Why is Storytelling Important?
· It has been proven that people don’t remember data as much as they do stories, but it seems children today are being taught information, not stories. Stories should have a message (a takeaway) as opposed to just providing data. It is important to tell your story and interject data as part of the narrative.
· Storytelling can have a tremendous impact on success. For example, scientists who write their findings as a story have greater paper acceptance rates.
· Consumers are more likely to purchase from companies with stories that align with their own.
· Business people not only have to understand their companies’ past, but they must project the future. In this way, stories can be used for employee engagement and retention.
How Do You Become a Good Storyteller?
· Don’t make your story a sermon, but allow it to become a dialog.
· Make sure your story has personality. Include a high impact message at the beginning of story, fill in the details, and end with a clear takeaway.
· Customers can tell the difference between being sold to and being told a story. Know your audience, know when to tell your story and when to modify your story, and don’t stray far from your objective.
· Let pictures tell the story for you. Using visuals as a backdrop forces you to tell a story and is a great tool for self-discipline.
· Have variations of your story. Don’t let your 30-second elevator pitch become a 3-minute presentation.
· Don’t over-own or over-tell your story.
Modern Uses and Examples of Storytelling
Leveraging the discussion points above, the session concluded with conversation about how one can use storytelling in modern sales and marketing practices:
· Prompt customers to tell their story. This can be more effective than giving a pitch or even telling your own story. You may find that your customers will make you part of their story, providing an unsolicited endorsement.

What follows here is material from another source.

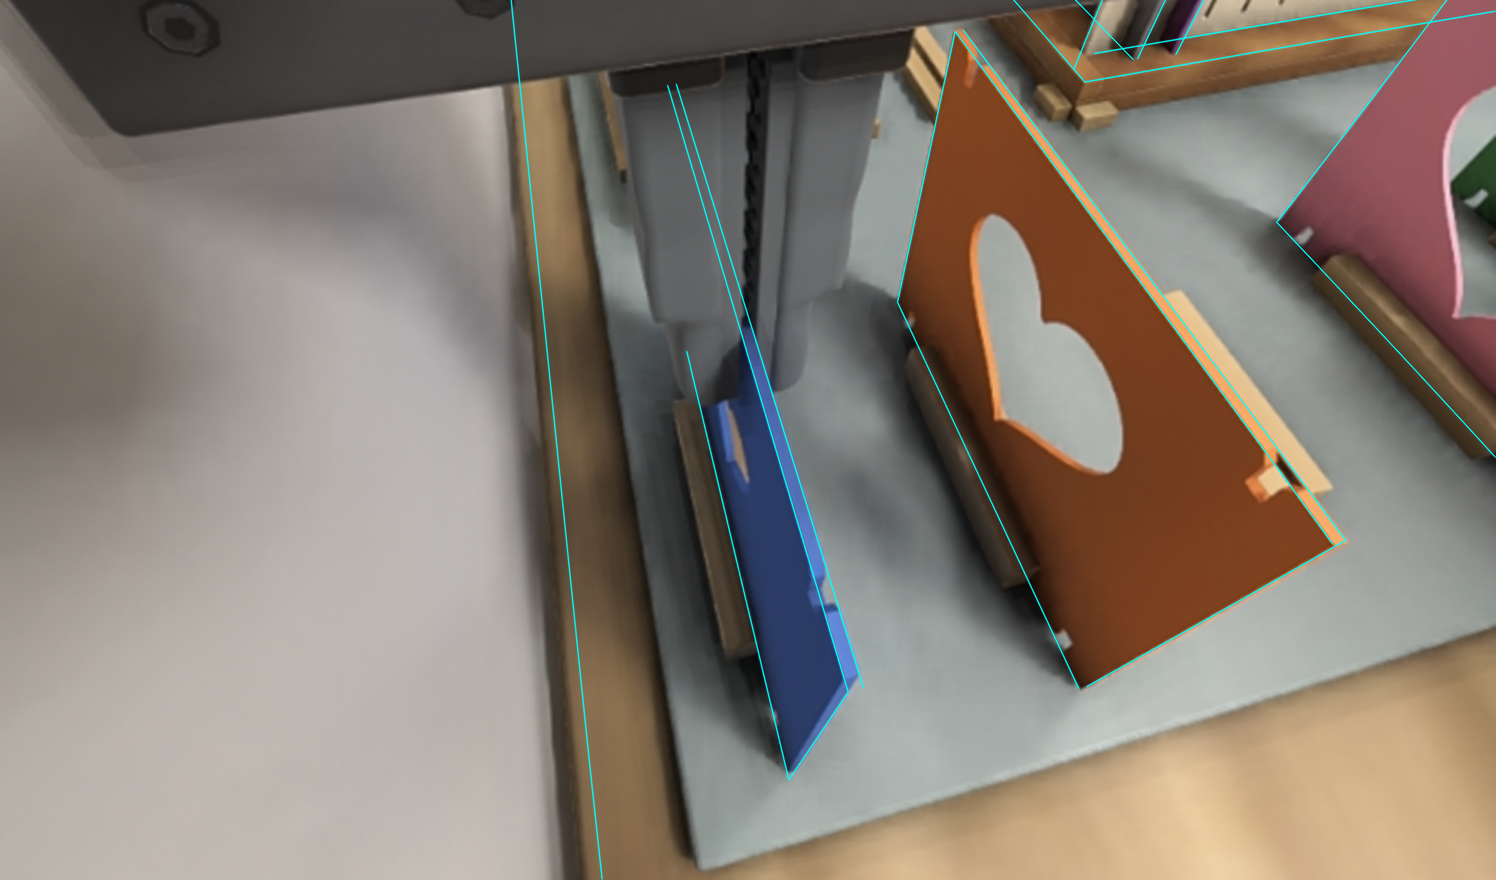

· Get others to tell your story to create word of mouth buzz. It can be as easy as attaching a video of your story to your email signature. When it comes back to you from a new prospect, you know you’ve done something right.
· The easiest way to go viral with your story is to copy an already successful viral idea, but with a different product or new concept.
· You can create a storytelling campaign without creating the content. How ALS foundations raised awareness through The Ice Bucket Challenge is a great example.
· Be careful with this one, but a story doesn’t have to be 100% true. There are ways of going over the top to engage and audience in a positive way e.g. Dollar Shave Club advertisements.
· Let everyone own your story. Don’t control it, let people create content around your context and let it go viral. #GivingTuesday, a global day dedicated to giving back was formed with these principles.
· Great products sell themselves. Have you seen an Uber ad or received a call from an Uber sales person? Let your product tell lots of micro-stories that resonate with a broad audience of buyers.
Several other resources were cited throughout the discussion, including: Center for Story-Based Strategy - a national movement-building organization dedicated to harnessing the power of narrative for social change; The Power of Visual Storytelling, a book that suggests attention is the new commodity and visual storytelling is the new currency, and Contagious, a book that asks and answers the question: Why do things catch on?
Much like the the closing of Simon Sinek’s TED Talk, this unConference session challenged us to find inspiration and become leaders through storytelling. In Sinek’s parting words:
“Whether they are individuals or organizations, we follow those who lead not because we have to, but because we want to. We follow those who lead not for them, but for ourselves. And it’s those who start with WHY that have the ability to inspire those around them or find others who inspire them.”